Powell should have either resigned or accepted the Admin decisions when they were made. Instead, he went along and when things went bad, he pointed fingers. Then he put the country through that travesty of the contrived 'Plame' incident, when he knew all along who the leaker was from the beginning. That was just classless and petty. That's my point of view.

8:41 PM  
Blogger madtom said...

"Powell should have either resigned"

Then your list of disappointments must be long indeed.

"'Plame' incident"

You'll have to remind me what Powell had to do with that?
Contrived? the director of the CIA filed a complaint, you really have to drink the good koolaid to get around that little fact. You have to be able to believe that the director did not know who was under cover and who was not..

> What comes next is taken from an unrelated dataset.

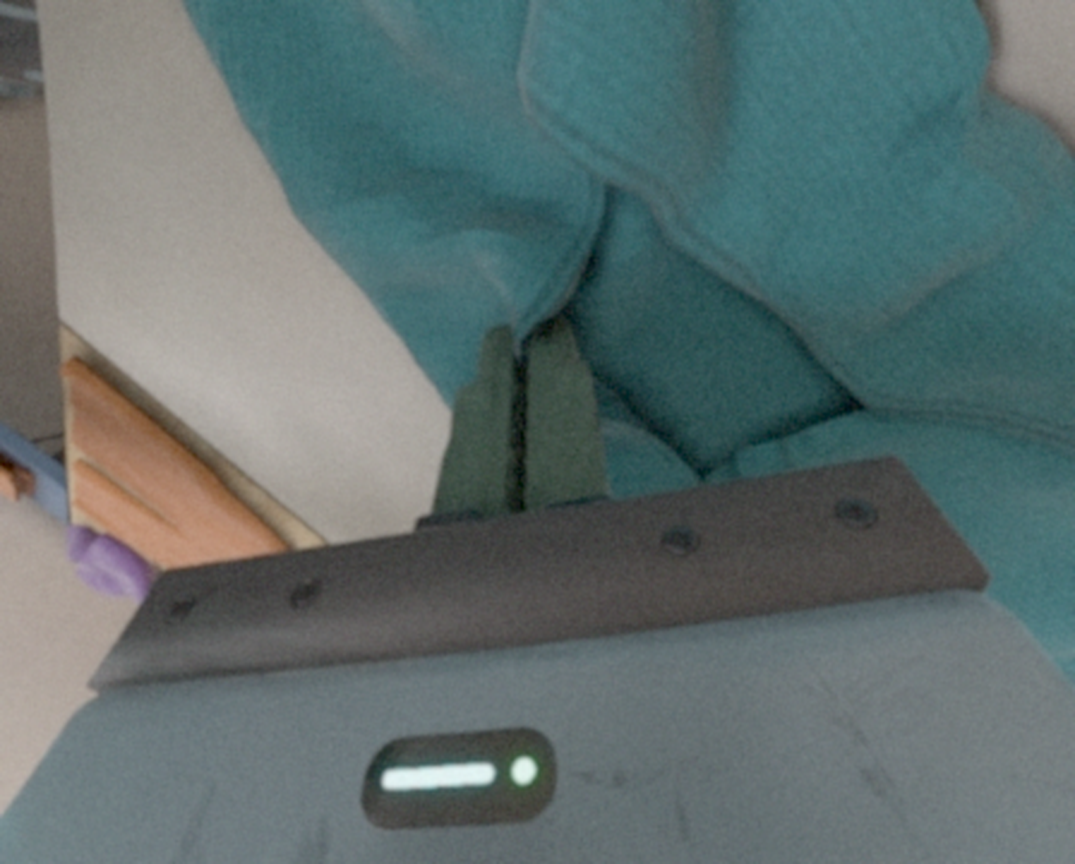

Which brings me to that guy writing "Baghdad Diaries", please bring in more of the special koolaid. We tell the soldiers to change the locations, names and fictionalize their tales. Then what did you people do, you pointed to the fact that the details did not match on the ground and them said: "he hates America, and is a liar". How do you do it.
Please bring me a few gallons so that I can understand too.

9:04 PM  
Blogger B Will Derd said...

What did Powell have to do with it? The day that the accusation was made of a dirty tricks campaign to exact retribution on the liar Wilson by outing his secret agent wife and was worthy of a prosecuter, Powell was told by Armitage that he, in fact, was the initial source of the story being attributed to others. Years of investigation and allegations that could have been ended before they started by just stepping forward and telling the truth, but Powell chose to let others twist in the wind because he didn't get his way.

How you got off on the other thing I don't know, but if you think it is ok to make up tales of atrocities by US soldiers and present them as true life events and is something you wish to defend, have at it. But that sort of flies in the face of your constant argument that the public face of the war is where it is being lost. Either such things matter or they don't. I personally think that such things have and will get people killed needlessly. The New Republic apparently never did any fact checking and lied about it when asked, according to some facts that just came out. Hollywood is in full gear churning out some of the same stuff and playing martyrs when the fascist right suggest they are anti-American. We all have our own brand of Kool-Aid, yaknow.

9:49 PM  
Blogger madtom said...

"but Powell chose to let others twist in the wind because he didn't get his way."

I must say this is new to me. But you keep calling people liars, yet you don't address the facts about the director?? Was he lying too when he filed that complaint..

And what are they too do, if the director thinks Plame was and agent, just how is he supposed to defend her, tell us where she was working, and what her cover was?

Now look, the public face of the war is being lost in the WH, not with some soldiers stories. Maybe you think it would have been better for him to tell his stories straight?

I still have not ever seen anything to discredit anything I ever saw him write. Please if you have something post the link. Just don't try and tell me that the burnt person was in Kuwait. Like there are not burnt people in Kuwait, or there are not warriors in Kuwait. we both know that sorry excuse will not hold water. there are plenty of war hardened warriors passing in an out of Kuwait all the time.

10:08 PM  
Blogger madtom said...

Oh and lets not forget Scooter was found guilty of obstructing justice...I think that puts an end to that argument. What was he covering up?

And as too Armitage, he told the truth, he when to the prosecutor and told exactly that he "might/was" the leak so that would in my mind let Powell off the hook, if there was a hook to be let off of.

But the thing is that there was more than just one leak, there were at least three that we know of, so I would think that after finding one, Armatage, the investigation moved on to find the rest, and that is hen the trail lead right to the VP's door.